Optical principles of a FLCoS Microdisplay

FLCos microdisplays work as light amplitude modulators[2]. Consider the display as a mirror with an electrically switchable quarter wave plate formed by the ferroelectric liquid crystal (FLC) layer as shown in the figure found here: http://www.forthdd.com/technology/amplitude-modulation/

If a light source, a mirror, and your eye are arranged at right angles from one another with a polarizing beam splitter (PBS) in the middle, and a quarter waveplate (λ/4) is inserted between the mirror and the beam splitter, and the PBS is orientated at an angle of 45 degrees relative to the S-polarized light, then the following sequence of events occurs:

  1. The illuminator produces S- and P-polarized light which hits the PBS.
  2. The P-polarized light passes through the PBS and leaves the system.
  3. The S-polarized light is reflected by the PBS onto the mirror, this time via the quarter-wave plate, so it is circularly polarized when it reaches the mirror.
  4. The reflected light is circularly polarized in the opposite direction and having passed through the quarter wave plate a second time, it is once again linearly polarized, but rotated by 90 degrees, ie.
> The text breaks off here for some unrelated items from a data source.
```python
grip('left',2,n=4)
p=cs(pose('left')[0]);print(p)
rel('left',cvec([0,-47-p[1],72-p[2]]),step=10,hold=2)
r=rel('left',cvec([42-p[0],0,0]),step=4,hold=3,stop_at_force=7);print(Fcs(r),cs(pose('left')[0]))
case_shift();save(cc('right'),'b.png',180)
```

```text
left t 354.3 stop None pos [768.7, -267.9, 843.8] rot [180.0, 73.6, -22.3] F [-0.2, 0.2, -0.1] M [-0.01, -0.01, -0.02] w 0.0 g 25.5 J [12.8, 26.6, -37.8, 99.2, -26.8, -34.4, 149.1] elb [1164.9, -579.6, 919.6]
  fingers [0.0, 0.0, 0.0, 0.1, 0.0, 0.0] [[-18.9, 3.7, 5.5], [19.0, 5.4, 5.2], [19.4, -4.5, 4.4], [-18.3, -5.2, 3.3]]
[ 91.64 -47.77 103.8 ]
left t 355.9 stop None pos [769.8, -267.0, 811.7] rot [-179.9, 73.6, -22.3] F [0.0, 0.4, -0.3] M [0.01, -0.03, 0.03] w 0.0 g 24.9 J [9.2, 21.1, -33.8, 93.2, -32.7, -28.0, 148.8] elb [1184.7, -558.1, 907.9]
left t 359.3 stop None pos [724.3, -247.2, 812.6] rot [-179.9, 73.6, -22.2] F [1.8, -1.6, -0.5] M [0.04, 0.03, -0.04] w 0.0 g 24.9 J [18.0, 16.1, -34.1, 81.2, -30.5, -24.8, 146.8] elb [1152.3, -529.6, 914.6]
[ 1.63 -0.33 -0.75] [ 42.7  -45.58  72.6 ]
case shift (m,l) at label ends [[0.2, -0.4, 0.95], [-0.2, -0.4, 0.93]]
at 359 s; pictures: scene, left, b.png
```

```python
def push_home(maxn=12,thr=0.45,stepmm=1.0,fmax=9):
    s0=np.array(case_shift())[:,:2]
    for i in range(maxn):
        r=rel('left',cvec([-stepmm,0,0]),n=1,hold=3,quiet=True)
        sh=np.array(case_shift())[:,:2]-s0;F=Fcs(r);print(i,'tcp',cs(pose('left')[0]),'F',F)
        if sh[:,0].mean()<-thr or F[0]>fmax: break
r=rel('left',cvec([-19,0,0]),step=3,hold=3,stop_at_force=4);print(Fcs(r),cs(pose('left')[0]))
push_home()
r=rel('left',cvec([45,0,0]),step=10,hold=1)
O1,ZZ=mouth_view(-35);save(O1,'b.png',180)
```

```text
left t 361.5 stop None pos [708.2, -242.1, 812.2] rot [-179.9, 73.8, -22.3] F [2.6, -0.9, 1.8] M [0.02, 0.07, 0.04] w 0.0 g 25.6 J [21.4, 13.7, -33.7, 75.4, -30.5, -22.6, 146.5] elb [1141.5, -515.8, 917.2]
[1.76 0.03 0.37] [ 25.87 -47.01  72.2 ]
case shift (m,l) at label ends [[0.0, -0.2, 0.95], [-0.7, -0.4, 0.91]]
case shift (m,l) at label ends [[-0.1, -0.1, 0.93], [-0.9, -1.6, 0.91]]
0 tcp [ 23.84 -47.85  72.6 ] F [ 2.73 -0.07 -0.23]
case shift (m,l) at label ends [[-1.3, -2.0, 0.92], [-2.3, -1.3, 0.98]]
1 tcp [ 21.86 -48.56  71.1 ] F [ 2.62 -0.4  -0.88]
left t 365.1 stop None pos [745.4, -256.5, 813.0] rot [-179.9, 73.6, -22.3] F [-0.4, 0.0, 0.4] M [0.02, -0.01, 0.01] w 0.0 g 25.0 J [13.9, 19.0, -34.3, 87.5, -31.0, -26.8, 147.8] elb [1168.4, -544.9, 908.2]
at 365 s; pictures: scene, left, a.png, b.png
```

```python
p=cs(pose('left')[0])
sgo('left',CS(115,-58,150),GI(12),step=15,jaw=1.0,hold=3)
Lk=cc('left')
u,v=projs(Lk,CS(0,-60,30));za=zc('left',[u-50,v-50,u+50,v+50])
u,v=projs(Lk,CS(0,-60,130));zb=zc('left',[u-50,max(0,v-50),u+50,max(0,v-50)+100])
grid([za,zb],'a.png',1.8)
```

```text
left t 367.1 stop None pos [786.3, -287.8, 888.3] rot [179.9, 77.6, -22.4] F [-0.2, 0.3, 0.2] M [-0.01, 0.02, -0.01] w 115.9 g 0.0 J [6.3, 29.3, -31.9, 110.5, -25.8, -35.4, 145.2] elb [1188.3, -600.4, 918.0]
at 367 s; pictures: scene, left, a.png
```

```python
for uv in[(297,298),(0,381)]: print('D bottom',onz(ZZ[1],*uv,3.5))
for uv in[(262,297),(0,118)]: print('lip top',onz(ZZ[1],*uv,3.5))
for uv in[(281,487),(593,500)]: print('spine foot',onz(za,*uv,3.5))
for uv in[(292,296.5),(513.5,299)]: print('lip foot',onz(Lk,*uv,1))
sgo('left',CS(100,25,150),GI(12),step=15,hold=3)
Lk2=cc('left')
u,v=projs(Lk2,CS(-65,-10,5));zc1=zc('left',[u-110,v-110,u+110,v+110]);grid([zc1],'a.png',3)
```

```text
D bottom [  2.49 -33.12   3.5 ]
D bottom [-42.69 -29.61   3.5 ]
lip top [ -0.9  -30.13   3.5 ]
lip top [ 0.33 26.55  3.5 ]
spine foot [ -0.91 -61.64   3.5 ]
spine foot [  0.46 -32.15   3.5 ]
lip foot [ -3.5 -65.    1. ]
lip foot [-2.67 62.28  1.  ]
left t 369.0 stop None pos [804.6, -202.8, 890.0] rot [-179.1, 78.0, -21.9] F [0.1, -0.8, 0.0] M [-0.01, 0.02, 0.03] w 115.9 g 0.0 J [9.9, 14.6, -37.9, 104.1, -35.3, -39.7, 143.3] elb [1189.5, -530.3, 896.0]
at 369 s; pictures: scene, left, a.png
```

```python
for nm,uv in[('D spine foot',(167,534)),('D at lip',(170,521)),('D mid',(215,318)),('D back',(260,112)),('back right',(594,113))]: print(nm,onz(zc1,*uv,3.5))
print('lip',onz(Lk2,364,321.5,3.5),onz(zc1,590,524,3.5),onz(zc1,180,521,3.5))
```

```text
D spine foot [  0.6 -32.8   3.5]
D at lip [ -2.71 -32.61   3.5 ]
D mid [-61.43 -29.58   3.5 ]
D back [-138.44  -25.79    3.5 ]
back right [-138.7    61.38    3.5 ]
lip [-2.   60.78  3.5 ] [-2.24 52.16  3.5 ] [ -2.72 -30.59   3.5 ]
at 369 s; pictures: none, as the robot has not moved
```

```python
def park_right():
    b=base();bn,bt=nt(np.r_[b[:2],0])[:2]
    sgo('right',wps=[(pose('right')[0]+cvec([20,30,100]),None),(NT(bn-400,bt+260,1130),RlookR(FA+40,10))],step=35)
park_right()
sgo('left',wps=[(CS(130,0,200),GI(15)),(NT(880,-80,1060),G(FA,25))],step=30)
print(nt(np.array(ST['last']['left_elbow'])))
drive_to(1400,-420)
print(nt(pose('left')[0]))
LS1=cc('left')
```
P-polarized.
  5. The PBS passes the P-polarized light through to the observer.

Now, replace the mirror and quarter wave plate with a FLCoS microdisplay. The same sequence of events occurs when the panel is switched to its "on" state. That is, it behaves just like the mirror and quarter wave plate. However, when the panel is switched to its "off" state, the S-polarized light incident on the microdisplay does not have its polarization state changed. As a result, the light reflects back to the PBS and then to the light source. The observer then does not see any light coming from the microdisplay, and it appears black. Each pixel of the FLCoS is operating in this manner, therefore allowing the display of patterns of dark and light. Using time multiplexing, color and grayscales can be generated from this "on" and "off" modulation of light.


Properties and uses

  • Very thin layers of ferroelectric liquid crystal (less than 2 µm thick) produce a 90° polarisation twist.
  • High density FLCoS microdisplays with small display areas can be manufactured.
  • Switching time is less than 50 µs
  • High frame rate video displays are possible.
  • Polarization effect is bistable.
  • Can be used for low frame rate displays that can run on very low power
  • This property can help build displays with non-volatile memory with the advantage that the memory can be changed easily.
  • In-plane Switching provides reduced viewing angle dependence of contrast and color.

Some commercial products utilize FLCD.[3][4][5]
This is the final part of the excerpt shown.